American Experience: Into the Amazon airs Tuesday, January 9 at 9:00 pm and is available to stream the next day.

American Experience: Into the Amazon spotlights a little-known 1913-1914 expedition taken by Theodore Roosevelt down an uncharted river in the thick Amazonian jungle that nearly killed the former president. But even more unknown – unfairly so – is the Brazilian explorer Cândido Mariano da Silva Rondon who led the expedition with Roosevelt and proved the true hero of the journey. And Rondon didn’t just save the expedition – he is also a hugely important figure in the history of Brazil, who explored a substantial portion of its interior and was an early advocate for its indigenous peoples. As Sydney Possuleo, a Brazilian explorer, activist, and ethnographer in the vein of Rondon, says in Into the Amazon, “Rondon is one of the biggest heroes of this country. I say that heroes are the ones who give to humanity, who transform humanity for the better, and leave examples of ethics, of justice, of work. Those are the greatest heroes of life.”

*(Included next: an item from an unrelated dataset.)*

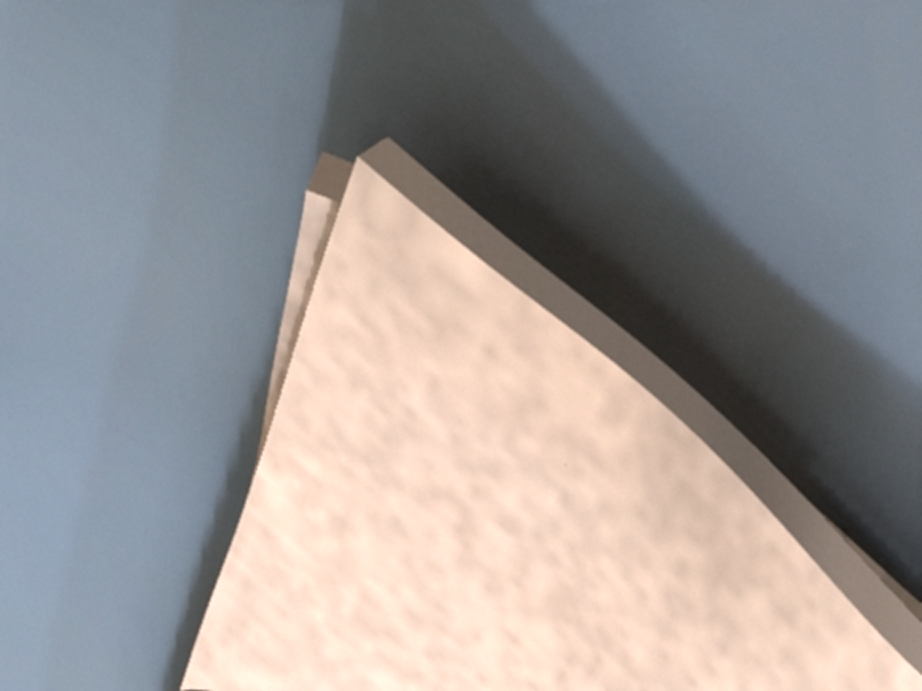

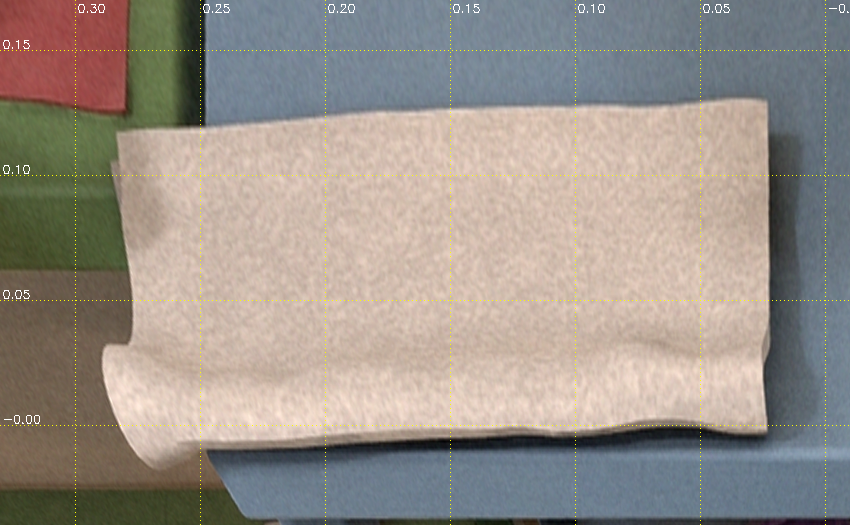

Theodore Roosevelt and Cândido Rondon in the Amazon, 1914Theodore Roosevelt and Cândido Rondon, 1914Rondon was born in 1865 to a Portuguese father and a mother of the indigenous Terena and Bororo peoples, in a village in southwestern Brazil. His childhood was difficult: his father died before he was born, his mother when he was two. The grandparents he was sent to live with also soon died, and he finally was raised by an uncle. He attended military school and became an admired member of the army while still young.

While a soldier, Rondon was assigned the task that made his name: building telegraph lines into Brazil’s dense interior, to connect it to the more developed areas of the east. The first line he constructed stretched across the state in which he was born; he next oversaw the building of a road from Rio de Janeiro to the city near his home village. Rondon’s effectiveness eventually led the government to make him head of the Telegraphic Commission and chief of the Brazilian Corps of Engineers. In his lifetime, he helped lay over 4,000 miles of telegraph lines, not only in Brazil but also into neighboring Bolivia and Peru. Unfortunately, by the time his project was complete, telegraph communication was already becoming obsolete.

While laying this infrastructure, Rondon also explored some of the most dangerous territory in the world, finding ancient ruins, mapping new areas, and discovering river tributaries previously known only by the indigenous peoples who lived there. Unlike most non-native explorers before him, however, Rondon insisted on treating the indigenous peoples with kindness and without paternalism or violence. Knowing that they had previously been met with cruelty by the explorers encroaching on their homes, he refused to attack, even if he himself was met with aggression. His creed was “Die if need be, but never kill.”

Instead, Rondon would leave gifts for native people as he moved through the jungle. Once, he played an Enrico Caruso record on a Victrola to attract the people shadowing his men and befriend them. He was nearly killed by a poisoned arrow on one trip, but still insisted that his men not retaliate.


Rondon’s enlightened position toward indigenous people was rooted in positivism, the philosophy that the world can only be known through experienced fact; religion and other belief systems are discarded in favor of reason and concrete knowledge. This led him to believe in the universal brotherhood and the equality of all peoples. Social progress could be achieved for indigenous peoples not through forced “civilizing” missions, but by peaceful relationships and the incremental introduction of modern civilization.

Rondon inculcated these beliefs in Brazil’s first government agency for the protection of indigenous peoples, which he helped found. Despite all the physical travails of his life and career, he lived to the age of 92, dying in 1958 in Rio de Janeiro. A Brazilian state which he did much to explore was named after him in 1982 – it’s called Rondônia. He was nominated for the Nobel Peace Prize the year before he died. But his most important legacy is in his advocacy for Brazil’s indigenous peoples. In a reversal of the advice contained in his creed, that legacy needs to live on, and never die.